Wednesday, June 5

bibliophile [lean in]

Well, c'mon. I'm a working woman. Of course I was going to read this book.

Lean In, Sheryl Sandberg

This book is good. It's a long blurb, which you can probably skip unless you live under a rock and don't know the premise:

Thirty years after women became 50 percent of the college graduates in the United States, men still hold the vast majority of leadership positions in government and industry. This means that women’s voices are still not heard equally in the decisions that most affect our lives. In Lean In, Sheryl Sandberg examines why women’s progress in achieving leadership roles has stalled, explains the root causes, and offers compelling, commonsense solutions that can empower women to achieve their full potential. 

Sandberg is the chief operating officer of Facebook and is ranked on Fortune’s list of the 50 Most Powerful Women in Business and as one of Time’s 100 Most Influential People in the World. In 2010, she gave an electrifying TEDTalk in which she described how women unintentionally hold themselves back in their careers. Her talk, which became a phenomenon and has been viewed more than two million times, encouraged women to “sit at the table,” seek challenges, take risks, and pursue their goals with gusto.

In Lean In, Sandberg digs deeper into these issues, combining personal anecdotes, hard data, and compelling research to cut through the layers of ambiguity and bias surrounding the lives and choices of working women. She recounts her own decisions, mistakes, and daily struggles to make the right choices for herself, her career, and her family. She provides practical advice on negotiation techniques, mentorship, and building a satisfying career, urging women to set boundaries and to abandon the myth of “having it all.”  She describes specific steps women can take to combine professional achievement with personal fulfillment and demonstrates how men can benefit by supporting women in the workplace and at home. 
Written with both humor and wisdom, Sandberg’s book is an inspiring call to action and a blueprint for individual growth. Lean In is destined to change the conversation from what women can’t do to what they can.

I think it's a smart read for any woman who's in the work force. I've had this quoted to me by two women in my workplace that I admire. I did hear a recommendation that you NOT read this if you're planning on stopping your career for family, and I guess I can see how it would be a tough read if you were one of the women that didn't "lean in" to your career, but I still think you'd find some tidbits.

One big criticism has been that it's contradictory.
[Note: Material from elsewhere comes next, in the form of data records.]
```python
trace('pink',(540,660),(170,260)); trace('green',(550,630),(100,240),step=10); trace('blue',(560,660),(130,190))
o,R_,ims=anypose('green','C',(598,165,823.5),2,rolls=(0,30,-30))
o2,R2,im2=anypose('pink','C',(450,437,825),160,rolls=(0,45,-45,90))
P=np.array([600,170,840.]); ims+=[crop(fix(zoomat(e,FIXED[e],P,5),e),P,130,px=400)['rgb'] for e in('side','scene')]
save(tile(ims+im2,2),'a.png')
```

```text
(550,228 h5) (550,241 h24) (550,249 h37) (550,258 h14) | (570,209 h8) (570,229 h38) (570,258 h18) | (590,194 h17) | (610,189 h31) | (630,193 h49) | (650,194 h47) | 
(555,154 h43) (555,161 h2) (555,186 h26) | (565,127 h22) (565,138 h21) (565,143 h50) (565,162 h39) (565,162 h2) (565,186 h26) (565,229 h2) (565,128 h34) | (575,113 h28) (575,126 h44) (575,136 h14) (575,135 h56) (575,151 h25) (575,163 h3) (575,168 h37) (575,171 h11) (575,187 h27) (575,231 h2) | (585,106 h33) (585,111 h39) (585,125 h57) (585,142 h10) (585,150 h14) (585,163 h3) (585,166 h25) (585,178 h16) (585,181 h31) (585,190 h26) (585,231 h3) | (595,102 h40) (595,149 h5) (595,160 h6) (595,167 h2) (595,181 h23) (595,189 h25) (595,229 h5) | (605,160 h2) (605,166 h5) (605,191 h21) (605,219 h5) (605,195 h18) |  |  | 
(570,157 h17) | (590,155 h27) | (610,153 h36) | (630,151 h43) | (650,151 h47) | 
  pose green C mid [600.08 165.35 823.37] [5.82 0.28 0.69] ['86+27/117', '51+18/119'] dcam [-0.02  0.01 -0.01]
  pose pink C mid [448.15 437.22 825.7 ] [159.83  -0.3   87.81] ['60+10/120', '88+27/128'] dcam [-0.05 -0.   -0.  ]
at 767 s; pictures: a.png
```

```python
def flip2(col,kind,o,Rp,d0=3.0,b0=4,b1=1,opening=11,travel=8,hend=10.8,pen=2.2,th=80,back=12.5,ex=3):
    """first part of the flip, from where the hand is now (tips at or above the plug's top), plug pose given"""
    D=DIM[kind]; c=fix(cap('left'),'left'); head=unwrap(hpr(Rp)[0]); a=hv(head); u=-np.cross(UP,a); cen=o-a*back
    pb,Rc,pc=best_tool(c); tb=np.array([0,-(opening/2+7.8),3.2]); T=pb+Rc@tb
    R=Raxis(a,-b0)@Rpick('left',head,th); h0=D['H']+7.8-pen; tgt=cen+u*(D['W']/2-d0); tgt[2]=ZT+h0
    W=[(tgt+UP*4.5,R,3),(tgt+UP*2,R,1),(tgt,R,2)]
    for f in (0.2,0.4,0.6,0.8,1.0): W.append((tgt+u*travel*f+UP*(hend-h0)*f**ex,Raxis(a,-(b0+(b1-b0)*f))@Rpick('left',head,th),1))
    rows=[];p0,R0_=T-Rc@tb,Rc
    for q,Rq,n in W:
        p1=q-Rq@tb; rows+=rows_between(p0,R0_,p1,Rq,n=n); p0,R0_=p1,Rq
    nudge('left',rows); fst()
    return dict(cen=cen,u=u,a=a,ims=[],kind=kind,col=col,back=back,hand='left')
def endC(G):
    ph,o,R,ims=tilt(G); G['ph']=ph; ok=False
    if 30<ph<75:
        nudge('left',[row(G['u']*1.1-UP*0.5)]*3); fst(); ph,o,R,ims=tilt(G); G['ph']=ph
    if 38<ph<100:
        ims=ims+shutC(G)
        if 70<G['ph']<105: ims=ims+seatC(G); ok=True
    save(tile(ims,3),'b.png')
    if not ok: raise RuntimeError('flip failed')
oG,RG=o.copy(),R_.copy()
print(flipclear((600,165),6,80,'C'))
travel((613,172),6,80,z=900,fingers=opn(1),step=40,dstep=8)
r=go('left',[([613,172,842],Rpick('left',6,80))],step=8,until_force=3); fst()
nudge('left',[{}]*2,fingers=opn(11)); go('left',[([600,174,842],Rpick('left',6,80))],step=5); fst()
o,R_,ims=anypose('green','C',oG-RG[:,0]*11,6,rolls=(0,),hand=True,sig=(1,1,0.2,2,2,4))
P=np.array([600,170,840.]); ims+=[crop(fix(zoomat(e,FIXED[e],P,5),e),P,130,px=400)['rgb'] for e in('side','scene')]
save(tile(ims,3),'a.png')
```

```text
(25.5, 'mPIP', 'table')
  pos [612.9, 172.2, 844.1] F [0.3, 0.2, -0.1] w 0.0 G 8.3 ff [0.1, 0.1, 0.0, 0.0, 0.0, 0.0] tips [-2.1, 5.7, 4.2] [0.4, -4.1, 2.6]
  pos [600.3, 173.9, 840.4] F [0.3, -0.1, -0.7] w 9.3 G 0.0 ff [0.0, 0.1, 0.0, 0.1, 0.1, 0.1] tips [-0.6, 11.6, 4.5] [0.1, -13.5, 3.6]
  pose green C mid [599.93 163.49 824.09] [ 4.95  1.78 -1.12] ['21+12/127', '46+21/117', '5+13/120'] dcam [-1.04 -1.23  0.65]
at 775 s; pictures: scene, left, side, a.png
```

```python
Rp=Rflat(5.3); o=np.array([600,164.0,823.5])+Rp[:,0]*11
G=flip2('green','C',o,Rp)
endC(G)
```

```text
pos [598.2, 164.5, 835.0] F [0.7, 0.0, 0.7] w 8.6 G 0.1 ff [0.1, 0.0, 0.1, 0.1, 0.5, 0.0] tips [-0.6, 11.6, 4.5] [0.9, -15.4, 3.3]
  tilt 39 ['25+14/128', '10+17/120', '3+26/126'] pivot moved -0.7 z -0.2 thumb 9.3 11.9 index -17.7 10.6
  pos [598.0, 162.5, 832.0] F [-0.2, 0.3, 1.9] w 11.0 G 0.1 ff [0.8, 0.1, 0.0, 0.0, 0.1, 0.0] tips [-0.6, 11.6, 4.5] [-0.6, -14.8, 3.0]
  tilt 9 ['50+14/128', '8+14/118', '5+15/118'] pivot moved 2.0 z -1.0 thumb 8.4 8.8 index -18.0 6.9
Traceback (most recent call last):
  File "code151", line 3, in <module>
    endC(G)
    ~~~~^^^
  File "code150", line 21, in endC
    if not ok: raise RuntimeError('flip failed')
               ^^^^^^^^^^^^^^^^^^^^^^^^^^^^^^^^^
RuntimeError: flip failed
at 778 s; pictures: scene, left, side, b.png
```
Well, of course it is. A book based entirely on anecdotes and previously published research is going to be pulling from many stages of her life, her friends' lives, different jobs, different generations, etc. Sometimes you need to speak up (at the big meeting), sometimes you need to shut up (during salary negotiations). That's true for anything in life, so I wasn't too upset about the conflicting advice.

Overall, I really enjoyed reading this and felt like I was dog-earring every page to refer to later. Each chapter deals with another issue, so it's easy to pick up and put down. It really does re-frame the ongoing conversation about women in the workplace, in a valuable and fresh way. Read it, then give it to your little sister or mother. I've even requested that D read it, which he says he will (eventually).